Interview By Rick Pender

By Woodrow J. Hinton
Martin McDonagh

Martin McDonagh recently turned 30. The playwright is just about the hottest theatrical talent on both sides of the Atlantic these days. His shows have been staged in Dublin and London to great acclaim, and their New York productions have been nominated for Tony Awards the past two seasons.

Cincinnatians are about to enjoy a wee little McDonagh festival with not one but two chances to see the brash Irish playwright's work at the Cincinnati Playhouse and Ensemble Theatre of Cincinnati (ETC). These parallel productions represent an unprecedented collaborative effort on the part of the city's two principal theaters to present plays by an outstanding new talent.
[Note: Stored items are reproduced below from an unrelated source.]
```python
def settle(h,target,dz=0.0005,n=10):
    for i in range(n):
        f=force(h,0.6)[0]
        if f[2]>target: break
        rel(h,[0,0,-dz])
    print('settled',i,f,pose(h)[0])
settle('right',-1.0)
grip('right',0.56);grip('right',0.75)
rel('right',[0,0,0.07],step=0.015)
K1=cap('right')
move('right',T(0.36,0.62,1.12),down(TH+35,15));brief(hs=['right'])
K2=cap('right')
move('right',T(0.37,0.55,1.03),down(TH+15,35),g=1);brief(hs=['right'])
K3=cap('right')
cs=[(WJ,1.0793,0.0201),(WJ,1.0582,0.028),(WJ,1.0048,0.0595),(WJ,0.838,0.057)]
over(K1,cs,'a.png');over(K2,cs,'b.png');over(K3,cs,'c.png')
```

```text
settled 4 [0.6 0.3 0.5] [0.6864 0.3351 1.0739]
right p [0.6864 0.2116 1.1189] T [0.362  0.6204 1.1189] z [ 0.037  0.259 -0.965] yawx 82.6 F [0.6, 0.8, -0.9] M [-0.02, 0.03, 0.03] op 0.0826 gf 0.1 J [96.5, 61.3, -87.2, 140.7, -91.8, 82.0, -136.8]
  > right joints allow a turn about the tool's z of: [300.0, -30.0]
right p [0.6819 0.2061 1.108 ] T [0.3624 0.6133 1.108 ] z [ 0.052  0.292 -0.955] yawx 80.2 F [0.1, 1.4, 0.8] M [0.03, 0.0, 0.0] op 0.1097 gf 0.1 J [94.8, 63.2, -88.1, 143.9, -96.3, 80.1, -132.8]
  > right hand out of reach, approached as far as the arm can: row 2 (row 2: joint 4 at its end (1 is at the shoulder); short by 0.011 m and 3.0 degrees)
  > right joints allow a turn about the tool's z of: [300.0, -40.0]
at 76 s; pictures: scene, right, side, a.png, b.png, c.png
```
The Beauty Queen of Leenane at the Playhouse is the better-known show, a dark contemporary tale about a mother and daughter whose lives revolve around making one another miserable. Jack Going is the guest director for this joint production with the Repertory Theatre of St. Louis, where it opened in January.

Going says McDonagh's work has been well received because the playwright is a natural storyteller. "That's something that has been a little lacking, frankly, in some of our recent playwriting. He really spins a wonderful yarn. There's a lot of suspense and melodrama in it. He really keeps you on the edge of your seat."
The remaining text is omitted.